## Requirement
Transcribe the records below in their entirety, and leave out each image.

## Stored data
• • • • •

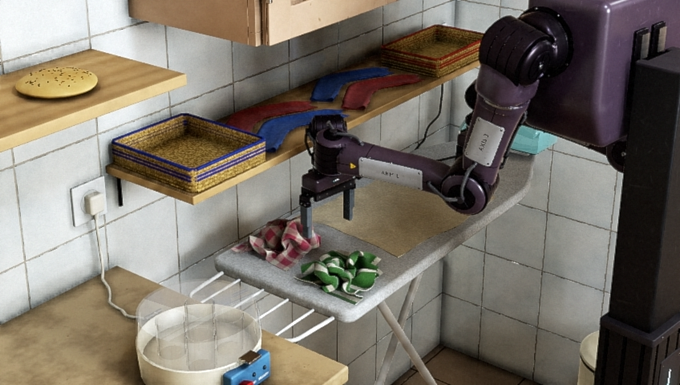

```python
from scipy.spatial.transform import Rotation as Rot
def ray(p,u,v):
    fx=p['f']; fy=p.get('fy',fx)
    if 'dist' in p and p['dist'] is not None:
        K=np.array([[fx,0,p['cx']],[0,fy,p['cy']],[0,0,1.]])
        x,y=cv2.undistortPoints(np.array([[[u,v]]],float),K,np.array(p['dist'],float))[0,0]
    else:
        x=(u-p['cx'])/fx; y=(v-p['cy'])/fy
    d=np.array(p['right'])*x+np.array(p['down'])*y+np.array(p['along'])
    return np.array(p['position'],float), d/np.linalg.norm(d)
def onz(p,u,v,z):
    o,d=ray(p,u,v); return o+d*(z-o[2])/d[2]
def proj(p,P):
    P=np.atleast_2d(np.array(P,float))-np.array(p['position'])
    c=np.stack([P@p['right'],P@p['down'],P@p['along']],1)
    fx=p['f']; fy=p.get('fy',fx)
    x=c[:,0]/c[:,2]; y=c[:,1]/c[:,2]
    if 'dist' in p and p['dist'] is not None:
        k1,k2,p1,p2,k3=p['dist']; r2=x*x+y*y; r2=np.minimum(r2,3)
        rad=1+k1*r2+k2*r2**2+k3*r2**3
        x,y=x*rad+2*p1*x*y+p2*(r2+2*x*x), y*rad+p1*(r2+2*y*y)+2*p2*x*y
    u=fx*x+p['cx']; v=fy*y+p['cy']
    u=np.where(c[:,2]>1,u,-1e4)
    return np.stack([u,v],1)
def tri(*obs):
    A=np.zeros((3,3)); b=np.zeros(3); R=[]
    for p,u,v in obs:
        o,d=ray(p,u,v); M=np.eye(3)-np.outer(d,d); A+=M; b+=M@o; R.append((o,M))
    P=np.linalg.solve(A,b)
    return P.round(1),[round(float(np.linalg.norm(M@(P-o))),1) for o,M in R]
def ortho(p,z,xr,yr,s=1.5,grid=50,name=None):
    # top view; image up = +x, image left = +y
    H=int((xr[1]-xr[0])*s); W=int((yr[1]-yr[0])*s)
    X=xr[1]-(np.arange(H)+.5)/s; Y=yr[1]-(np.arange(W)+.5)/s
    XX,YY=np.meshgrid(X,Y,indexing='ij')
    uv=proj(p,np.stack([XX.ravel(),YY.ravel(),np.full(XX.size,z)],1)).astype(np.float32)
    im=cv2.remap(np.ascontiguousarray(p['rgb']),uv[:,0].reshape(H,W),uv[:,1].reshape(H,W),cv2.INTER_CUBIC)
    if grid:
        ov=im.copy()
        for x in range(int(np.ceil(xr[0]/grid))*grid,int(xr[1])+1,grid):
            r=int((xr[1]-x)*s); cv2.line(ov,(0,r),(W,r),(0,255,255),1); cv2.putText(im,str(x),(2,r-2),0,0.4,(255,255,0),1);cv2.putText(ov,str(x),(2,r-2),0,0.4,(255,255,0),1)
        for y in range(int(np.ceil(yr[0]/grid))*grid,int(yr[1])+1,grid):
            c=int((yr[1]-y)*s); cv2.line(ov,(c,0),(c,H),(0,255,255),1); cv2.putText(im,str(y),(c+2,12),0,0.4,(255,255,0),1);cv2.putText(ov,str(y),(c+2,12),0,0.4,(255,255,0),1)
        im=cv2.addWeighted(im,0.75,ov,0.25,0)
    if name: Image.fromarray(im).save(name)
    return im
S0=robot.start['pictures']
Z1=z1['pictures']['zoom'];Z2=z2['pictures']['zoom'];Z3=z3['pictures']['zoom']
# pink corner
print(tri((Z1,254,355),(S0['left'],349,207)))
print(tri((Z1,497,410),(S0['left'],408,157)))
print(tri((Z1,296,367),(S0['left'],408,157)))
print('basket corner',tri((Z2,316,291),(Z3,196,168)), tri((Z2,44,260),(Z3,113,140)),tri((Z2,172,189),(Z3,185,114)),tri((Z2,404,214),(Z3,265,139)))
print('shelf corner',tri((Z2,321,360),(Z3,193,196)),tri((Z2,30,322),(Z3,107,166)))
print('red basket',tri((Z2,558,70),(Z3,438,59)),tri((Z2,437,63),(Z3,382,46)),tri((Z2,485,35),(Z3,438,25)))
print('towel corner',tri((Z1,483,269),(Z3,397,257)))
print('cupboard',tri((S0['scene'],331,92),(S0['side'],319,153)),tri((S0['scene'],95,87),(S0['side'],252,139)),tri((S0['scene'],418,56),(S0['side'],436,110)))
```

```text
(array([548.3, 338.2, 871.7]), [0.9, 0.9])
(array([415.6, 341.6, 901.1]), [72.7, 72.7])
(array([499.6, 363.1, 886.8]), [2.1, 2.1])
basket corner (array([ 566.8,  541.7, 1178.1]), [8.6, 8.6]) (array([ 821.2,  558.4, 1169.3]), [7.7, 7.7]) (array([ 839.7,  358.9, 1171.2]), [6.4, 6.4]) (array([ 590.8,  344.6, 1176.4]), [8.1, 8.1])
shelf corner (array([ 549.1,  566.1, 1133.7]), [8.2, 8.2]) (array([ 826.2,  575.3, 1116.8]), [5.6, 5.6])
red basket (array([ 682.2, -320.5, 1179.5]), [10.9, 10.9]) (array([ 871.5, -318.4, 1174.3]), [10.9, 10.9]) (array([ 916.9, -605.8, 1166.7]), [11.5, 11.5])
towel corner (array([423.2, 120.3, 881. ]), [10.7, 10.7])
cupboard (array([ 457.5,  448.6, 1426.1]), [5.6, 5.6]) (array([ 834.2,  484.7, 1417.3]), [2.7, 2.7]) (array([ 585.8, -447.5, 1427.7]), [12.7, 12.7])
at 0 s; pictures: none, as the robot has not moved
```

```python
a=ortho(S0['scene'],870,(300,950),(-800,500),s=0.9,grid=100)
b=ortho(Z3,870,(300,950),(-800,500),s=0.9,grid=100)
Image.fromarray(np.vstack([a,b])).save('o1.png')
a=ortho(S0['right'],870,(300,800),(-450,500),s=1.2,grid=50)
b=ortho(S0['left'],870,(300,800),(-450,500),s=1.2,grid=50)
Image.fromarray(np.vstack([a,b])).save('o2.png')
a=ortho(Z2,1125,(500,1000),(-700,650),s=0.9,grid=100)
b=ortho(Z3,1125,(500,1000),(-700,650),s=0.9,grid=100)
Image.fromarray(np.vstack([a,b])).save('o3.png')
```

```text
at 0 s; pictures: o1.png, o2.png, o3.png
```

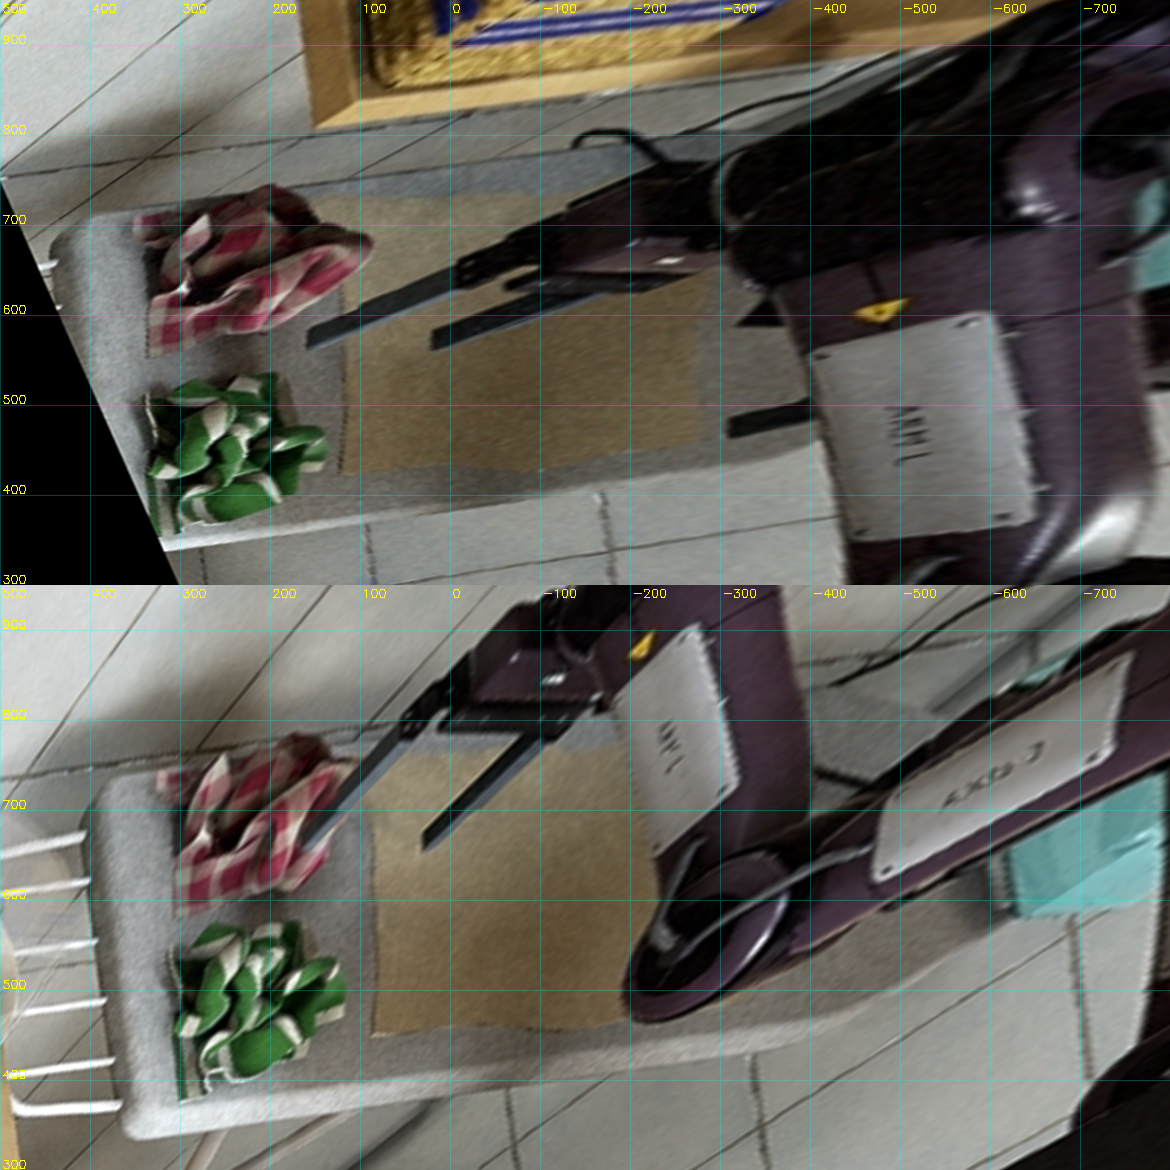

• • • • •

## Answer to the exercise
```python
from scipy.spatial.transform import Rotation as Rot
def ray(p,u,v):
    fx=p['f']; fy=p.get('fy',fx)
    if 'dist' in p and p['dist'] is not None:
        K=np.array([[fx,0,p['cx']],[0,fy,p['cy']],[0,0,1.]])
        x,y=cv2.undistortPoints(np.array([[[u,v]]],float),K,np.array(p['dist'],float))[0,0]
    else:
        x=(u-p['cx'])/fx; y=(v-p['cy'])/fy
    d=np.array(p['right'])*x+np.array(p['down'])*y+np.array(p['along'])
    return np.array(p['position'],float), d/np.linalg.norm(d)
def onz(p,u,v,z):
    o,d=ray(p,u,v); return o+d*(z-o[2])/d[2]
def proj(p,P):
    P=np.atleast_2d(np.array(P,float))-np.array(p['position'])
    c=np.stack([P@p['right'],P@p['down'],P@p['along']],1)
    fx=p['f']; fy=p.get('fy',fx)
    x=c[:,0]/c[:,2]; y=c[:,1]/c[:,2]
    if 'dist' in p and p['dist'] is not None:
        k1,k2,p1,p2,k3=p['dist']; r2=x*x+y*y; r2=np.minimum(r2,3)
        rad=1+k1*r2+k2*r2**2+k3*r2**3
        x,y=x*rad+2*p1*x*y+p2*(r2+2*x*x), y*rad+p1*(r2+2*y*y)+2*p2*x*y
    u=fx*x+p['cx']; v=fy*y+p['cy']
    u=np.where(c[:,2]>1,u,-1e4)
    return np.stack([u,v],1)
def tri(*obs):
    A=np.zeros((3,3)); b=np.zeros(3); R=[]
    for p,u,v in obs:
        o,d=ray(p,u,v); M=np.eye(3)-np.outer(d,d); A+=M; b+=M@o; R.append((o,M))
    P=np.linalg.solve(A,b)
    return P.round(1),[round(float(np.linalg.norm(M@(P-o))),1) for o,M in R]
def ortho(p,z,xr,yr,s=1.5,grid=50,name=None):
    # top view; image up = +x, image left = +y
    H=int((xr[1]-xr[0])*s); W=int((yr[1]-yr[0])*s)
    X=xr[1]-(np.arange(H)+.5)/s; Y=yr[1]-(np.arange(W)+.5)/s
    XX,YY=np.meshgrid(X,Y,indexing='ij')
    uv=proj(p,np.stack([XX.ravel(),YY.ravel(),np.full(XX.size,z)],1)).astype(np.float32)
    im=cv2.remap(np.ascontiguousarray(p['rgb']),uv[:,0].reshape(H,W),uv[:,1].reshape(H,W),cv2.INTER_CUBIC)
    if grid:
        ov=im.copy()
        for x in range(int(np.ceil(xr[0]/grid))*grid,int(xr[1])+1,grid):
            r=int((xr[1]-x)*s); cv2.line(ov,(0,r),(W,r),(0,255,255),1); cv2.putText(im,str(x),(2,r-2),0,0.4,(255,255,0),1);cv2.putText(ov,str(x),(2,r-2),0,0.4,(255,255,0),1)
        for y in range(int(np.ceil(yr[0]/grid))*grid,int(yr[1])+1,grid):
            c=int((yr[1]-y)*s); cv2.line(ov,(c,0),(c,H),(0,255,255),1); cv2.putText(im,str(y),(c+2,12),0,0.4,(255,255,0),1);cv2.putText(ov,str(y),(c+2,12),0,0.4,(255,255,0),1)
        im=cv2.addWeighted(im,0.75,ov,0.25,0)
    if name: Image.fromarray(im).save(name)
    return im
S0=robot.start['pictures']
Z1=z1['pictures']['zoom'];Z2=z2['pictures']['zoom'];Z3=z3['pictures']['zoom']
# pink corner
print(tri((Z1,254,355),(S0['left'],349,207)))
print(tri((Z1,497,410),(S0['left'],408,157)))
print(tri((Z1,296,367),(S0['left'],408,157)))
print('basket corner',tri((Z2,316,291),(Z3,196,168)), tri((Z2,44,260),(Z3,113,140)),tri((Z2,172,189),(Z3,185,114)),tri((Z2,404,214),(Z3,265,139)))
print('shelf corner',tri((Z2,321,360),(Z3,193,196)),tri((Z2,30,322),(Z3,107,166)))
print('red basket',tri((Z2,558,70),(Z3,438,59)),tri((Z2,437,63),(Z3,382,46)),tri((Z2,485,35),(Z3,438,25)))
print('towel corner',tri((Z1,483,269),(Z3,397,257)))
print('cupboard',tri((S0['scene'],331,92),(S0['side'],319,153)),tri((S0['scene'],95,87),(S0['side'],252,139)),tri((S0['scene'],418,56),(S0['side'],436,110)))
```

```text
(array([548.3, 338.2, 871.7]), [0.9, 0.9])
(array([415.6, 341.6, 901.1]), [72.7, 72.7])
(array([499.6, 363.1, 886.8]), [2.1, 2.1])
basket corner (array([ 566.8,  541.7, 1178.1]), [8.6, 8.6]) (array([ 821.2,  558.4, 1169.3]), [7.7, 7.7]) (array([ 839.7,  358.9, 1171.2]), [6.4, 6.4]) (array([ 590.8,  344.6, 1176.4]), [8.1, 8.1])
shelf corner (array([ 549.1,  566.1, 1133.7]), [8.2, 8.2]) (array([ 826.2,  575.3, 1116.8]), [5.6, 5.6])
red basket (array([ 682.2, -320.5, 1179.5]), [10.9, 10.9]) (array([ 871.5, -318.4, 1174.3]), [10.9, 10.9]) (array([ 916.9, -605.8, 1166.7]), [11.5, 11.5])
towel corner (array([423.2, 120.3, 881. ]), [10.7, 10.7])
cupboard (array([ 457.5,  448.6, 1426.1]), [5.6, 5.6]) (array([ 834.2,  484.7, 1417.3]), [2.7, 2.7]) (array([ 585.8, -447.5, 1427.7]), [12.7, 12.7])
at 0 s; pictures: none, as the robot has not moved
```

```python
a=ortho(S0['scene'],870,(300,950),(-800,500),s=0.9,grid=100)
b=ortho(Z3,870,(300,950),(-800,500),s=0.9,grid=100)
Image.fromarray(np.vstack([a,b])).save('o1.png')
a=ortho(S0['right'],870,(300,800),(-450,500),s=1.2,grid=50)
b=ortho(S0['left'],870,(300,800),(-450,500),s=1.2,grid=50)
Image.fromarray(np.vstack([a,b])).save('o2.png')
a=ortho(Z2,1125,(500,1000),(-700,650),s=0.9,grid=100)
b=ortho(Z3,1125,(500,1000),(-700,650),s=0.9,grid=100)
Image.fromarray(np.vstack([a,b])).save('o3.png')
```

```text
at 0 s; pictures: o1.png, o2.png, o3.png
```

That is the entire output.